After the trial court sua sponte stopped the trial proceedings and dismissed the jury

for the day, the court admonished the State for attempting to elicit inadmissible

                                          11
hearsay. The court ordered the State “to ask a different question because it looks like

you’re going down a hearsay route.”

      Cedillo filed a motion for mistrial arguing that the State had “introduced

evidence to support an implied admission” of the charged offenses because the

evidence showed that Cedillo “refused consent to a warrantless search and seizure

of a sample of his saliva . . . .” Cedillo argued that the error could not be cured by an

instruction to disregard the evidence.

      Before trial resumed, the trial court held a hearing on the motion for mistrial.

Defense counsel objected to the “reference made to [Cedillo] coming into contact

with law enforcement and refusing to consent to search and seizure of his saliva

forcing law enforcement to go and get a warrant which is already in evidence for his

forceable seizure of saliva[.]” The State responded that it asked the witness, “Did

you ask for consent before getting a warrant,” and the witness did not answer “one

way or the other[.]” The court denied the motion for mistrial.

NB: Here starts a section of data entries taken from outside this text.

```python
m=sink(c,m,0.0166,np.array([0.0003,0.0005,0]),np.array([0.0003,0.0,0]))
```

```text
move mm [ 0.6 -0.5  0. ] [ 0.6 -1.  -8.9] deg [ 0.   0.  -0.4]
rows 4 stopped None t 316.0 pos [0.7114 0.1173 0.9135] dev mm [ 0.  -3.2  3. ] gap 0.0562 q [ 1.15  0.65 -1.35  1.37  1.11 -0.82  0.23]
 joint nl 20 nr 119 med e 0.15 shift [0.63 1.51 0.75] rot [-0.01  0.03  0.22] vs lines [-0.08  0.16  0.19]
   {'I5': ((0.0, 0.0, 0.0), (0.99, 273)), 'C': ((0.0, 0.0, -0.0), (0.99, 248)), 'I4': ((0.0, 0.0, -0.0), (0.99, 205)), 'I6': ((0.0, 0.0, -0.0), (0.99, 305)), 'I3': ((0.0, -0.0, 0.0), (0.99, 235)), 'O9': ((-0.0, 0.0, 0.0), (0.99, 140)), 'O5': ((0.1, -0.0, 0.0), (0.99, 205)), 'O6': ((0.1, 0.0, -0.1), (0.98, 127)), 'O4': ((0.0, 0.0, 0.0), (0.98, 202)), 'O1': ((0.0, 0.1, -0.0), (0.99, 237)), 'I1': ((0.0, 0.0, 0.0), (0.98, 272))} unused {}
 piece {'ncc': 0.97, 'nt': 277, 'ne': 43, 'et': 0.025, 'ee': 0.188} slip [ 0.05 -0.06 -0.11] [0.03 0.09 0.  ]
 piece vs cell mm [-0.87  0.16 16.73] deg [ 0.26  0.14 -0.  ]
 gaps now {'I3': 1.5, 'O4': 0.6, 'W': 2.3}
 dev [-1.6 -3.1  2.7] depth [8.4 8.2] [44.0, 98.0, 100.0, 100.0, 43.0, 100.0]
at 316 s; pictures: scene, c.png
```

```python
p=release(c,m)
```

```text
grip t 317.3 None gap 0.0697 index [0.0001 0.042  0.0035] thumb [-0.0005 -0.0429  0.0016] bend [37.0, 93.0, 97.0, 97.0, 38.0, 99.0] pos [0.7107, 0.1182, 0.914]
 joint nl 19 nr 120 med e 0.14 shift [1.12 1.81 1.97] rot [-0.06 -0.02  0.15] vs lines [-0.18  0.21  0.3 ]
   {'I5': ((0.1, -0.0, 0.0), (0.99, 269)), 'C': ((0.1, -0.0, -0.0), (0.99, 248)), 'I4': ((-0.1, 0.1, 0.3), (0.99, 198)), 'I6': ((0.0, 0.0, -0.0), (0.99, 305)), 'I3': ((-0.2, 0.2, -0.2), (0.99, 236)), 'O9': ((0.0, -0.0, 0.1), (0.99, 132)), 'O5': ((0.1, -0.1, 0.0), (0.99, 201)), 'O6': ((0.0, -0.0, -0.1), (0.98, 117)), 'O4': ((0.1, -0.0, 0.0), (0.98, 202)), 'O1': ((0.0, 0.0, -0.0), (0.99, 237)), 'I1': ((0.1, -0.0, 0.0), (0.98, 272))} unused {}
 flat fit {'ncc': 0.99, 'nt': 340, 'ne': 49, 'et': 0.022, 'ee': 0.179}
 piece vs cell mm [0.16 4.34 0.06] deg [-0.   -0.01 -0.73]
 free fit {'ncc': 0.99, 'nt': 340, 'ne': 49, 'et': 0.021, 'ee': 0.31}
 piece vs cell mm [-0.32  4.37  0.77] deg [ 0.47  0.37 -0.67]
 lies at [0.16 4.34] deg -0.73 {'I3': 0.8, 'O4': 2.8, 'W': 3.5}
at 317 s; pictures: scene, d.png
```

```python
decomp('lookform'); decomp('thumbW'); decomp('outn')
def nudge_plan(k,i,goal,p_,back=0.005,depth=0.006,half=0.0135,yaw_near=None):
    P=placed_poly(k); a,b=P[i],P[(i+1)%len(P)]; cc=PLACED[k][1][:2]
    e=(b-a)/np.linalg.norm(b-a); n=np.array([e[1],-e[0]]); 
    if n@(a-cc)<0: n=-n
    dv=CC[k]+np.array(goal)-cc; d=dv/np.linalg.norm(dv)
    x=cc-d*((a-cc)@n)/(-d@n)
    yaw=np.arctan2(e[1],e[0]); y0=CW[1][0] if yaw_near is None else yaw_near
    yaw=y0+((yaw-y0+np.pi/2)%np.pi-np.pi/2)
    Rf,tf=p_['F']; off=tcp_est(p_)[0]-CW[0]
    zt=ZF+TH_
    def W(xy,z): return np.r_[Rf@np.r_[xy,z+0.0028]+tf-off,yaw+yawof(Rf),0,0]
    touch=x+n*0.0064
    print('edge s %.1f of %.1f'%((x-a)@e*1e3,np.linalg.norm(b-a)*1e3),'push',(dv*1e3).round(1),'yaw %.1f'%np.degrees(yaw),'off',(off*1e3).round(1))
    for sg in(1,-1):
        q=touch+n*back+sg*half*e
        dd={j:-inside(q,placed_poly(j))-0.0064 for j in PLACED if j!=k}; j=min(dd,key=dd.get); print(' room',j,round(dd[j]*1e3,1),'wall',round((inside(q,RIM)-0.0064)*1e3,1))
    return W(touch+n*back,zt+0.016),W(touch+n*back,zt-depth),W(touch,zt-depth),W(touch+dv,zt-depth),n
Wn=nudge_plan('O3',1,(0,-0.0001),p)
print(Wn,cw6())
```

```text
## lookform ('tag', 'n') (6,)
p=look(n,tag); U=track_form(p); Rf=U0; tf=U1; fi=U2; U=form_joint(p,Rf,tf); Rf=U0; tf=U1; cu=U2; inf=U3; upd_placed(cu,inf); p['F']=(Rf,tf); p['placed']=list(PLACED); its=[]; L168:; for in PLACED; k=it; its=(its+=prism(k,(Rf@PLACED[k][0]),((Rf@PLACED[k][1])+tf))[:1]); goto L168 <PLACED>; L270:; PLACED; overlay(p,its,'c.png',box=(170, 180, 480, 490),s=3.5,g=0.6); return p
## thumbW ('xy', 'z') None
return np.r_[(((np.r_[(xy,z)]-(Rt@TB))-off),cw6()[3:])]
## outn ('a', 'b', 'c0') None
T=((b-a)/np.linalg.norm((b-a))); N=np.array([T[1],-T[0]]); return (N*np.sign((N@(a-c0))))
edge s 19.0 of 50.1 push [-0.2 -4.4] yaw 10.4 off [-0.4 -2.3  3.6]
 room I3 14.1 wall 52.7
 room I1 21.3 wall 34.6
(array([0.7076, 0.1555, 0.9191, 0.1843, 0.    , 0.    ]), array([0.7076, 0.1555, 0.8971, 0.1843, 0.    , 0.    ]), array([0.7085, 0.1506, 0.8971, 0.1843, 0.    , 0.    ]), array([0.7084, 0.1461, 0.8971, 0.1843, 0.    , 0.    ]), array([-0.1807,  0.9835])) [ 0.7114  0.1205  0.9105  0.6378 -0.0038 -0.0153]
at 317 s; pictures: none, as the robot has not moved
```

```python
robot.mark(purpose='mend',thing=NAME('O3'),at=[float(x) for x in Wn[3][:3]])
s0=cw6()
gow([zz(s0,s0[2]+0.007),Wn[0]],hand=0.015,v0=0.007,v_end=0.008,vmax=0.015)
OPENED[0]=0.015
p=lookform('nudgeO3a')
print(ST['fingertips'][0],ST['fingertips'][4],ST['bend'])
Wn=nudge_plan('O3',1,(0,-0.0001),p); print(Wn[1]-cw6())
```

      Defense counsel then requested that the trial court instruct the jury to disregard

“the testimony regarding [Cedillo’s] refusal to consent to a search of his saliva.” The

court denied the request.

      We disagree with the State that Cedillo waived error on his first issue. On

appeal, Cedillo challenges the State’s questioning of Gonzalez about Cedillo’s

purported refusal to consent to provide a DNA sample without a warrant. As the

                                           12
State correctly notes, after the trial court denied Cedillo’s motion for mistrial,

Cedillo requested that the court instruct the jury to disregard testimony, not the

State’s questions. It is this request for a curative instruction that the State argues did

not preserve error.

      The State’s narrow argument, however, omits important context that we must

consider in determining whether Cedillo’s trial complaint preserved error for the

issue he raises on appeal. See Resendez, 306 S.W.3d at 313; Lyssy, 429 S.W.3d at

41. When the State began its line of questioning, defense counsel objected on

relevancy grounds. At that point, Gonzalez had only testified that he did not recall

whether Cedillo was asked to provide a DNA sample without a warrant. When the

State replied that the testimony was relevant to Cedillo’s state of mind and “goes to

his culpability,” defense counsel argued that attempting to elicit the testimony

constituted “an unfair inference to his [Cedillo’s] pre-arrest silence in this case.”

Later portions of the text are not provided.